What happens when a takeover occurs before the expiration date at a company where I am short calls in the stock?

Corporate actions such as mergers, acquisitions and spin-offs often necessitate a change to the amount or name of the security deliverable under the terms of the contract. When such adjustments occur, the short call position must deliver the adjusted security at the strike price where the call was sold.

For example, the shareholders of company JKL Inc. have approved a takeover bid placed by Global Giant Co. As a result, holders of JKL stock will now be entitled to .50 shares of Global Giant for every share owned of JKL Inc. Therefore, holders of JKL call options will now be entitled to a deliverable amount of 50 shares of Global Giant for every contract of JKL that they own (100 shares per contract x .5 Global Giant). Investors with short positions in JKL call options are then responsible for delivering 50 shares of Global Giant for every call option assigned.
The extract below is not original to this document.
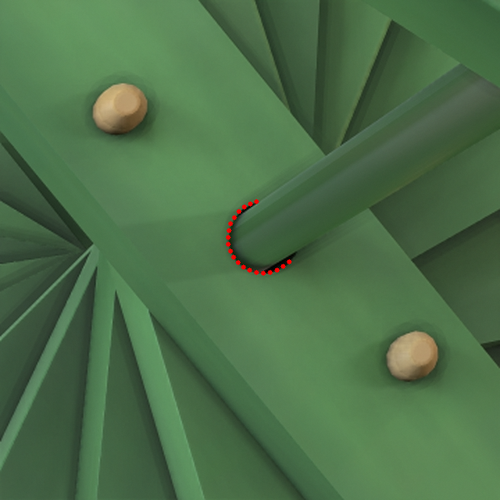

For the sake of this example, we used a simple conversion ratio. However, not all corporate actions have such clearly defined terms. Often assignment requires the short position to deliver fractional shares and a cash equivalent. An adjustment panel consisting of representatives of the listing options exchanges and one OCC representative (who only votes in case of a tie) determine whether to adjust an option because of a particular corporate action by applying general adjustment rules. Again, whatever the terms, the short position has the potential obligation of delivering the adjusted underlying.

For access to specific contract adjustment memos, search by company name or symbol in OCC’s Information Memos search.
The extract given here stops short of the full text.